Week 14
(August,30,2023)
Attendees:
Updates:
1. Revisiting SpaCy NER:
- Opted to retest the SpaCy NER for several reasons:
- Earlier attempts lacked proper visualization, making it hard to assess performance on my dataset.
- Training a SpaCy model is simplified with well-documented commands:
- Dataset Labeling: This is a time-intensive step. I utilized visual annotation tools like
doccano
. - Data Transformation: Converting datasets into a SpaCy-compatible format is straightforward.
- Dataset Labeling: This is a time-intensive step. I utilized visual annotation tools like
- Encountered difficulties while coding for the tiny BERT model training.
2. Insights on SpaCy's NER Model:
- SpaCy's NER model is trained on the OntoNotes 5 dataset. This dataset, released in late 2013, features 18 entities in contrast to the four in the conll2003 dataset.
3. SpaCy vs. Tiny BERT:
- For a fair comparison, I trained the SpaCy model from scratch on the conll2003 dataset:
- Tiny BERT achieved an F1 score of 0.8177, while SpaCy reached 0.8182 — nearly identical performance.
- NER entity visualization in SpaCy is straightforward via the
displacy
module. - Chose SpaCy due to its ease of use, training, visualization, and a smaller model size compared to tiny BERT.
4. Refining Entity Recognition:
- Realized that distinguishing between PER and ORG entities was non-essential. My primary goal is identifying copyright holder entities. Decided to merge them for future training.

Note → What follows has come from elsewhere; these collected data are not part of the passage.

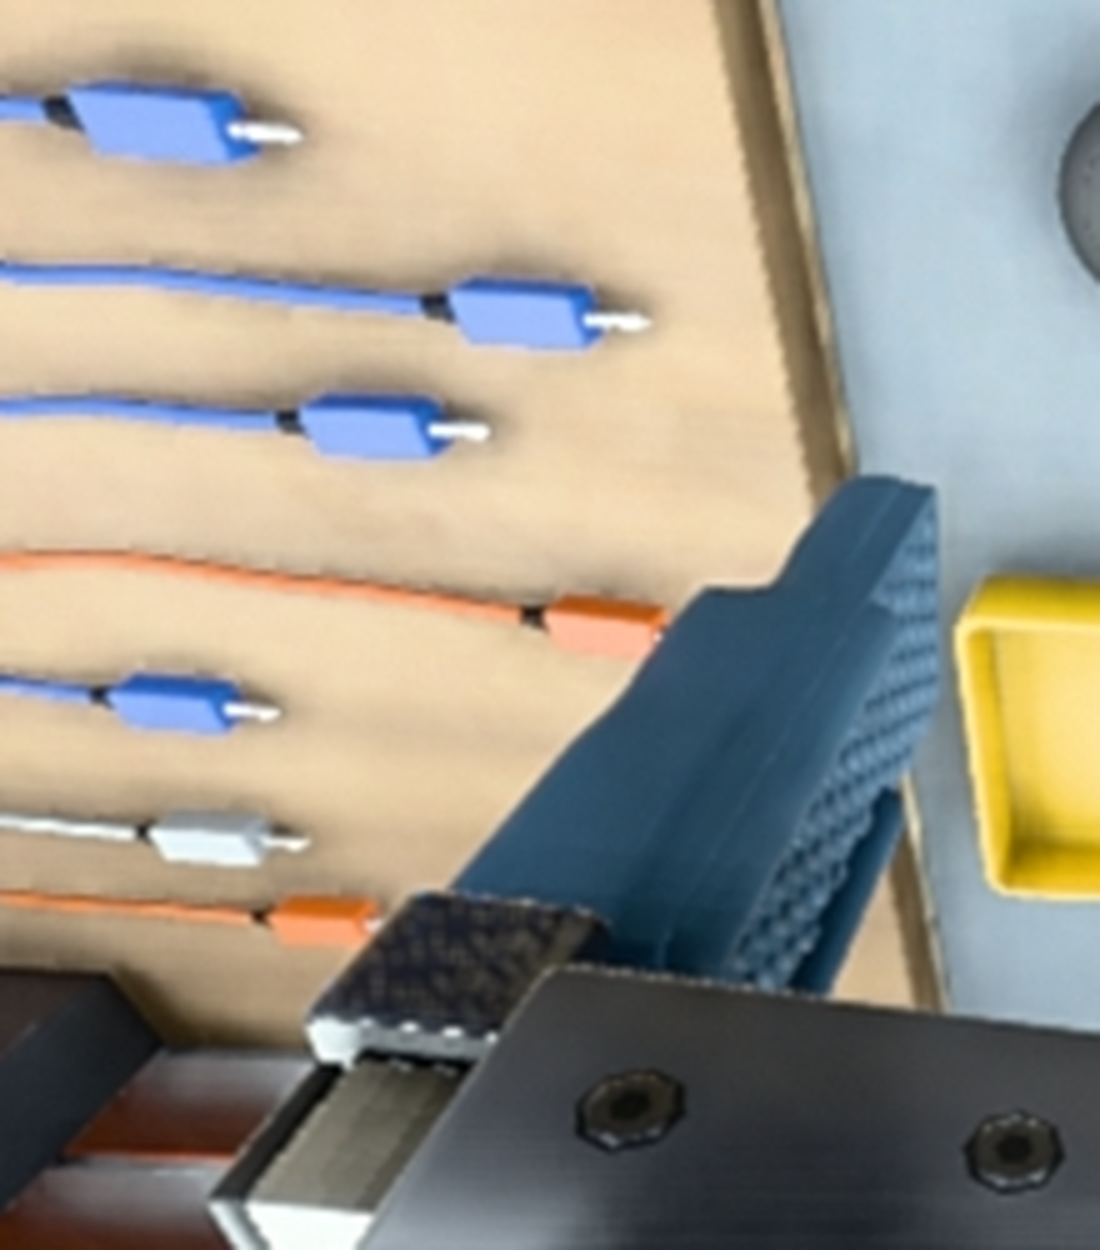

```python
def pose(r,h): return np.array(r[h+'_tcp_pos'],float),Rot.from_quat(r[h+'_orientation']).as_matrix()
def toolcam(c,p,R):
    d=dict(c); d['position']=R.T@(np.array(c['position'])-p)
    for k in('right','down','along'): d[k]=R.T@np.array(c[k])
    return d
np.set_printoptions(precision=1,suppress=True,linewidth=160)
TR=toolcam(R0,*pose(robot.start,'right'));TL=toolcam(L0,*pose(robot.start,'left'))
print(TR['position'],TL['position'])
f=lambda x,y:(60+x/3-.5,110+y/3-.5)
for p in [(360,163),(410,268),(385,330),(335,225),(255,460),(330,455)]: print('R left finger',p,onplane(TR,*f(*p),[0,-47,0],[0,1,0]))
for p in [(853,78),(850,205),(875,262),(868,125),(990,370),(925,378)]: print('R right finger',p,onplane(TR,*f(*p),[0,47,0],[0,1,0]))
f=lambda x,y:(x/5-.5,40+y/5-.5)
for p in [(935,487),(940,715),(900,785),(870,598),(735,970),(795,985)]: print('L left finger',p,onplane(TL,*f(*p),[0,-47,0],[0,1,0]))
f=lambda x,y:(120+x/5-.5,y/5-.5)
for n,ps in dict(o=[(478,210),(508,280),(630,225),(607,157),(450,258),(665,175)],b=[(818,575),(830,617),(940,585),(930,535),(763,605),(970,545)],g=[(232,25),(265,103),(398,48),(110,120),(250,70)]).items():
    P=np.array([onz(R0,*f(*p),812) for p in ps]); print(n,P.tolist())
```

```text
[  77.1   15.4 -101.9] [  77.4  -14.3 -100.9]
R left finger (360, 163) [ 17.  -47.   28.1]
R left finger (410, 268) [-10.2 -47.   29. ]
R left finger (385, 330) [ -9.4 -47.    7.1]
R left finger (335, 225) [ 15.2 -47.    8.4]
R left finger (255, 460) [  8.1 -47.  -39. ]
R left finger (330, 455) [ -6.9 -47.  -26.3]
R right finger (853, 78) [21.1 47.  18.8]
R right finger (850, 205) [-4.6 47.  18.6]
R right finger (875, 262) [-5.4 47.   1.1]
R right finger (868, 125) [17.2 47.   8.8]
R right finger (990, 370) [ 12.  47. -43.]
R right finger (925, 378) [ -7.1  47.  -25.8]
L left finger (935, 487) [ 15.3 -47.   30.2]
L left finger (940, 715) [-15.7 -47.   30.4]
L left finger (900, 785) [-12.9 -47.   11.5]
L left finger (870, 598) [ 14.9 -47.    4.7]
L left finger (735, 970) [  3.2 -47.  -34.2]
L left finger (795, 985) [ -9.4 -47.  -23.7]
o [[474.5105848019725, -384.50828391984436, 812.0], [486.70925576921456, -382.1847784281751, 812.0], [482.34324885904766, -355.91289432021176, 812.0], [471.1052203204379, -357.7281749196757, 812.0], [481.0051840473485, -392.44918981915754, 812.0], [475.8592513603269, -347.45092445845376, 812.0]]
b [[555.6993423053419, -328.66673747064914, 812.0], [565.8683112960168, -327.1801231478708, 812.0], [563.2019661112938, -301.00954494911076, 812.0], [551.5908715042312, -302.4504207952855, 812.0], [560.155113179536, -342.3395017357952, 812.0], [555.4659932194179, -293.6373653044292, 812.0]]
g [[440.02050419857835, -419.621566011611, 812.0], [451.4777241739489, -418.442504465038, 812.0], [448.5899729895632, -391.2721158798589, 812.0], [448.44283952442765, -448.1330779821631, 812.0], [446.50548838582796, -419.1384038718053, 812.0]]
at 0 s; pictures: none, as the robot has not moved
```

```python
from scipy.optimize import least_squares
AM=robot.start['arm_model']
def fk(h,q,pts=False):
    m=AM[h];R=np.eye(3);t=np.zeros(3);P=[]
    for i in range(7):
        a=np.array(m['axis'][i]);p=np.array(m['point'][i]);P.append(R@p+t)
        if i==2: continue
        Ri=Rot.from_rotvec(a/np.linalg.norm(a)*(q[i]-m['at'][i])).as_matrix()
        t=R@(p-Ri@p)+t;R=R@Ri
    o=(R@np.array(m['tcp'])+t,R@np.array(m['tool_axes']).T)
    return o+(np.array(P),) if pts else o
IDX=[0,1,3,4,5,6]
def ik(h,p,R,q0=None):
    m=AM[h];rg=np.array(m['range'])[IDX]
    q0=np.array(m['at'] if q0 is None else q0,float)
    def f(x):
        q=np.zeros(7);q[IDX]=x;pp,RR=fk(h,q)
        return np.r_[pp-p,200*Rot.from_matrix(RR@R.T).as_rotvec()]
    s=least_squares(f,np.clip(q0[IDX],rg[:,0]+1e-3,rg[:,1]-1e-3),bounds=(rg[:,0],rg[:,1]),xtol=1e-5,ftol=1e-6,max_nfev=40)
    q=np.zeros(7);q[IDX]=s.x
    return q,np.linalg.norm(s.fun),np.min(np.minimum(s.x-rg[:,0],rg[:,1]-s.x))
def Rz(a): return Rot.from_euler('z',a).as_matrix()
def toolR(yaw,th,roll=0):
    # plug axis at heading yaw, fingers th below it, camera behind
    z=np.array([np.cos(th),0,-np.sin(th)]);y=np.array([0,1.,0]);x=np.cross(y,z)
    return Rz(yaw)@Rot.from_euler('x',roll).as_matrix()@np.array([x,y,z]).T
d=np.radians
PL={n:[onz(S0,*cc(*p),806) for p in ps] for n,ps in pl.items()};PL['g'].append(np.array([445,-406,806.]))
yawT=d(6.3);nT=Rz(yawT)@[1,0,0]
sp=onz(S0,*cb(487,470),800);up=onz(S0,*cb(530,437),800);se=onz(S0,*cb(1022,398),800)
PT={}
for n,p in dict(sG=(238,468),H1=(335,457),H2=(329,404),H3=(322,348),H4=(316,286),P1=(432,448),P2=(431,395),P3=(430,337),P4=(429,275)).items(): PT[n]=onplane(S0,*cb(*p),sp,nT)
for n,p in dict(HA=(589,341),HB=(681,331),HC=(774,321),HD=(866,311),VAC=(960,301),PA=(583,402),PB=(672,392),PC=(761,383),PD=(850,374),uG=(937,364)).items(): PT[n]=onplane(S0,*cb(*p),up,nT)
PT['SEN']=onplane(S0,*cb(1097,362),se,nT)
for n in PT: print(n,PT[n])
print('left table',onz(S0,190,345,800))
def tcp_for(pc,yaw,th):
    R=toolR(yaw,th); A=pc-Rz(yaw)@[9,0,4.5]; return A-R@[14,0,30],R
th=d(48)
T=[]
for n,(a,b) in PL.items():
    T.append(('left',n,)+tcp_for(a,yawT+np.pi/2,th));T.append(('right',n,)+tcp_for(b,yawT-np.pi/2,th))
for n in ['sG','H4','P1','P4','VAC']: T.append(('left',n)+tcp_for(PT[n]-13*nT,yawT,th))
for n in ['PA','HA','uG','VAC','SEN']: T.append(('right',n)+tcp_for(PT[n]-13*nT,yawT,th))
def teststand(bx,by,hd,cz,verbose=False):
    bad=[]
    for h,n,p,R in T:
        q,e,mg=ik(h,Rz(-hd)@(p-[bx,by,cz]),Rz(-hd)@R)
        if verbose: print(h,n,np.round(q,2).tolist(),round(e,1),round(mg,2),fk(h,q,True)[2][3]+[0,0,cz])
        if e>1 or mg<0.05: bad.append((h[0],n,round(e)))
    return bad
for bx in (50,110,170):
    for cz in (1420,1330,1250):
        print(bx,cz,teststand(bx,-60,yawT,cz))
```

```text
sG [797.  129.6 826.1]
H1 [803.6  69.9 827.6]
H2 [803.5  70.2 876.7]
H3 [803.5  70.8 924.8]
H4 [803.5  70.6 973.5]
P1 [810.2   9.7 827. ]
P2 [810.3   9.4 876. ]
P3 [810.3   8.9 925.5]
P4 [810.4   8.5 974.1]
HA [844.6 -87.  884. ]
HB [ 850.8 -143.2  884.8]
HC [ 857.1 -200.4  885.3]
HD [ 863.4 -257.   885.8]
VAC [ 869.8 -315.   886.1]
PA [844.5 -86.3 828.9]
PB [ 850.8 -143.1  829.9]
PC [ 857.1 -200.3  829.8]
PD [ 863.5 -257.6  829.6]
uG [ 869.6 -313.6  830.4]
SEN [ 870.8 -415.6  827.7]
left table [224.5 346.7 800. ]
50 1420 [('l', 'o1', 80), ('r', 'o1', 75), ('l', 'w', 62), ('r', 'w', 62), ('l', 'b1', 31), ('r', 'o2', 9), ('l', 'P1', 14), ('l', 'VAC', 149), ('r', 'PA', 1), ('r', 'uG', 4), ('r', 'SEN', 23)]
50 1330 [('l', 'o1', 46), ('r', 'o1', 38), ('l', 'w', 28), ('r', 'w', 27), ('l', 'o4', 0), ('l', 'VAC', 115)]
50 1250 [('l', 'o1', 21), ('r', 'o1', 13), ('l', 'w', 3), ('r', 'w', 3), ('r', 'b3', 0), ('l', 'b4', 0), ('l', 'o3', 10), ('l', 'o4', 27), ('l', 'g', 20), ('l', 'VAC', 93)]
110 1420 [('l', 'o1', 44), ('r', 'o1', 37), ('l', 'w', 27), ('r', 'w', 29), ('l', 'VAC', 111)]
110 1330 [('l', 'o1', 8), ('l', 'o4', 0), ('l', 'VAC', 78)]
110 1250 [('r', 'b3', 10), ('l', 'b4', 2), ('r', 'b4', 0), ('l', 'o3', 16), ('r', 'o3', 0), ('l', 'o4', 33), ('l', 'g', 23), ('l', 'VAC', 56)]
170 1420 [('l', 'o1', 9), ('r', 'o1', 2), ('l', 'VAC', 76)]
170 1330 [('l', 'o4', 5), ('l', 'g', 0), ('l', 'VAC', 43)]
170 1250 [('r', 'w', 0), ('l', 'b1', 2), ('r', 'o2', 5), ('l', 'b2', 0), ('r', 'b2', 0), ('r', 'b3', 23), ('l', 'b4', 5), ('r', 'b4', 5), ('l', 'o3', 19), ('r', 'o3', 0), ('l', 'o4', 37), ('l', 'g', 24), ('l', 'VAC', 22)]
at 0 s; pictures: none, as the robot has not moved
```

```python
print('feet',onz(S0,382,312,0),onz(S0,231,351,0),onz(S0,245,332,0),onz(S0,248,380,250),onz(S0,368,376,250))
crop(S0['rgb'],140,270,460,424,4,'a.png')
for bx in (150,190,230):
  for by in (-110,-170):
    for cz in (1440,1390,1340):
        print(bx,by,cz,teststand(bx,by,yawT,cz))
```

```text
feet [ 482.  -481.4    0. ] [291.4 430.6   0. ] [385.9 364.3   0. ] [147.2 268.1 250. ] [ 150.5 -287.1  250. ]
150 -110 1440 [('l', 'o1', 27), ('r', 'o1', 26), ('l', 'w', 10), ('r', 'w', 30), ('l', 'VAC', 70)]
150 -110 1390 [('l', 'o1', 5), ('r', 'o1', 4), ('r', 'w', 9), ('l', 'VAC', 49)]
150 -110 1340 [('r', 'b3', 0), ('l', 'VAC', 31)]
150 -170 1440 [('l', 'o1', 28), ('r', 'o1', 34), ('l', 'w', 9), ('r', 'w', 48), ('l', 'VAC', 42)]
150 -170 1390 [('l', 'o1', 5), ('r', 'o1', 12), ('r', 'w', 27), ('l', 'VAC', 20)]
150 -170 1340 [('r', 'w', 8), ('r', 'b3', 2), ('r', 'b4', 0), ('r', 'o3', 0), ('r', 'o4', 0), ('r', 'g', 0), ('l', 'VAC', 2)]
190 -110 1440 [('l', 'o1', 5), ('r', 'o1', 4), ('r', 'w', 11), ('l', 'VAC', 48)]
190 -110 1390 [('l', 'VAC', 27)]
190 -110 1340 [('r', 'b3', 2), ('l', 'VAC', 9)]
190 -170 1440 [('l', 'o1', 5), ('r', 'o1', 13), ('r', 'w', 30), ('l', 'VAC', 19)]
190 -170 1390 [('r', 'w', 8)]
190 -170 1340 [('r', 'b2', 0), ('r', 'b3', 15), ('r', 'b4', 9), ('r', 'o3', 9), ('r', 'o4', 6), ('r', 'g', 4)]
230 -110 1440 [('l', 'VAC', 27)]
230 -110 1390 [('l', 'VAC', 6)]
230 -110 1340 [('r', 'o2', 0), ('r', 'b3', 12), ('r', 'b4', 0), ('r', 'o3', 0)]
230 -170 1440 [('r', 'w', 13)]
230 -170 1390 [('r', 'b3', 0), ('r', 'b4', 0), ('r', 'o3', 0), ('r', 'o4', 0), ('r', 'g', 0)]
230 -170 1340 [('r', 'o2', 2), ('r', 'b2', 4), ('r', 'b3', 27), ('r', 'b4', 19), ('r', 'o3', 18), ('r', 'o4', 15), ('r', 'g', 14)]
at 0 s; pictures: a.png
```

5. Labeling and Fine-tuning:
- Labeled 750 examples from my dataset using
doccano
. - Fine-tuned the SpaCy model trained on conll2003 with this data.
6. Process Optimization:
- Continually working to enhance the process. Will present NER labeled sentences in the coming update.
Conclusion and Future Plans:
1. Enhancing the NER Labeling and Training:
- Merge the PER and ORG entities from the conll2003 dataset during training and ignore the other entities as they're not relevant to my goals.
- Increase the labeled samples from the copyrights dataset to generate a more extensive dataset for training and refinement.